Map4k4 is up-regulated and modulates granulosa cell injury and oxidative stress in polycystic ovary syndrome via activating JNK/c-JUN pathway: An experimental study

Abstract

The regulatory mechanism on granulosa cells (GCs) oxidative injury is becoming increasingly important in polycystic ovary syndrome (PCOS) studies. Serine/threonine kinase mitogen-activated protein 4 kinase 4 (Map4k4) is linked with oxidative injury and possibly associated with premature ovarian failure and ovarian dysgenesis. Herein, we investigated the function and mechanism of Map4k4 in a PCOS rat model. A microarray from GEO database identified Map4k4 was up-regulated in the ovarian of PCOS rats, and functional enrichments suggested that oxidative stress-associated changes are involved. We verified the raised Map4k4 expression in an established PCOS rat model and also in the isolated PCOS-GCs, which were consistent with the microarray data. Map4k4 knockdown in vivo contributed to regular estrous cycle, restrained steroid concentrations and ovarian injury in PCOS rats. Both Map4k4 silencing in vivo and in vitro attenuated the PCOS-related GC oxidative stress and apoptosis.

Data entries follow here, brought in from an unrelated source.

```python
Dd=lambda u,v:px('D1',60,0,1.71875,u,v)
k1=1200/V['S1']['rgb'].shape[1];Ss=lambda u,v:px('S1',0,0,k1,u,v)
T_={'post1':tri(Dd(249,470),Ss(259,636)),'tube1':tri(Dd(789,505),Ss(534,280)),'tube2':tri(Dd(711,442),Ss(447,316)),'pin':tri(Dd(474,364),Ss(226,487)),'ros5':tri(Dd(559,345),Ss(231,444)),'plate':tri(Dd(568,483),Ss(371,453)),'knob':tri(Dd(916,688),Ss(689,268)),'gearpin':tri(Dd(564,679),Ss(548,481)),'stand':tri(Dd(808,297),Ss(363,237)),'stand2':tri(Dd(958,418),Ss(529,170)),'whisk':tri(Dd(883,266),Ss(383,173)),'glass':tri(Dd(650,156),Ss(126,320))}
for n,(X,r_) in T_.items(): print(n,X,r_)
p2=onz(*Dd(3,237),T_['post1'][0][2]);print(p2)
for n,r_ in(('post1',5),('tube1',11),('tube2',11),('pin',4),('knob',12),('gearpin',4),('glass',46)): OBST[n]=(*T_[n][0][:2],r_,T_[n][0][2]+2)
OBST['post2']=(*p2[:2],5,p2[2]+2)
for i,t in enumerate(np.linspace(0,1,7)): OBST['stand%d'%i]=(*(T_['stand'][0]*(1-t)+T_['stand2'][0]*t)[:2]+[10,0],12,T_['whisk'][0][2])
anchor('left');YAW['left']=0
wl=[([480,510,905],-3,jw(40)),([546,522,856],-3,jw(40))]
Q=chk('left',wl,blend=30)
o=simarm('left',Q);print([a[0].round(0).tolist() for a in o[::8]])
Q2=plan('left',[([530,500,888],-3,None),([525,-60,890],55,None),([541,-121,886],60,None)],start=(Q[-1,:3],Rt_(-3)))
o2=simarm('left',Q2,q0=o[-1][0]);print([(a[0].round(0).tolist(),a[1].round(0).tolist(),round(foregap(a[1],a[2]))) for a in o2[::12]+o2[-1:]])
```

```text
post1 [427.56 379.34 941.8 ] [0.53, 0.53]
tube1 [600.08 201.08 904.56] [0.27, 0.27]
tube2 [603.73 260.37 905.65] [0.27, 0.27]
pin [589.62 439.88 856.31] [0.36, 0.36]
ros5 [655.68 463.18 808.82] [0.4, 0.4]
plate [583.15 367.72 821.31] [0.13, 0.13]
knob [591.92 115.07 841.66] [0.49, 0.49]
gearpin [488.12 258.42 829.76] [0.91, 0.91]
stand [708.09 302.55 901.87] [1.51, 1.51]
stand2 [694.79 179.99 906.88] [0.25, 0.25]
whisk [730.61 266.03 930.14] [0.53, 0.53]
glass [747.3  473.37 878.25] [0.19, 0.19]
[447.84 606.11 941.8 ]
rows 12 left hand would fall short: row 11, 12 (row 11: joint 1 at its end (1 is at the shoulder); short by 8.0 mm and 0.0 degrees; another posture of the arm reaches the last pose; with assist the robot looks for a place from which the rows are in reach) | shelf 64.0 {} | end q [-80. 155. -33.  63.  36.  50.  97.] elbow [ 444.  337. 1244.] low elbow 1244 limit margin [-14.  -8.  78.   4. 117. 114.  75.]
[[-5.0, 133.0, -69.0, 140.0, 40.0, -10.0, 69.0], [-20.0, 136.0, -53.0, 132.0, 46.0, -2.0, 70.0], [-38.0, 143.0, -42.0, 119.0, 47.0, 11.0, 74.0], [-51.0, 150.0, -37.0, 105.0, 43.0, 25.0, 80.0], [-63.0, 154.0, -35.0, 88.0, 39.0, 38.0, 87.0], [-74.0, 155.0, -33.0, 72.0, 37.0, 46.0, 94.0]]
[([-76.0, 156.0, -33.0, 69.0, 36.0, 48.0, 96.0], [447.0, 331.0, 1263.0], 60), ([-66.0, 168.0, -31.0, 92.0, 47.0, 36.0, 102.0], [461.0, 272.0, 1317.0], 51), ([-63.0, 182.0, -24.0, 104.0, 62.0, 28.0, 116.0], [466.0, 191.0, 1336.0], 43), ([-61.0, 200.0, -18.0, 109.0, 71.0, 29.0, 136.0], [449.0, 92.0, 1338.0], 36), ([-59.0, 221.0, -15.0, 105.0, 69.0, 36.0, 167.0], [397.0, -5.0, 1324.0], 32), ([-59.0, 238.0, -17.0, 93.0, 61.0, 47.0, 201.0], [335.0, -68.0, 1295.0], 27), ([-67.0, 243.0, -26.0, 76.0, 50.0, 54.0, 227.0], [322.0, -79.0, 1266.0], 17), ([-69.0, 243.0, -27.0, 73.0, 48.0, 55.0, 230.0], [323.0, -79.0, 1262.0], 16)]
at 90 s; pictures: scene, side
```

Mechanically, Map4k4 activated the JNK/c-JUN signaling pathway. Importantly, a JNK agonist restored the suppressive effects of Map4k4 silencing on PCOS-induced granulosa cell injury and oxidative stress. Besides, Map4k4 may be a target gene of miR-185-5p. In conclusion, Map4k4, a potential target of miR-185-5p, is up-regulated and induces ovarian GC oxidative injury by activating JNK/c-JUN pathway in PCOS. The Map4k4/JNK/c-JUN mechanism may provide a new idea on the treatment of PCOS.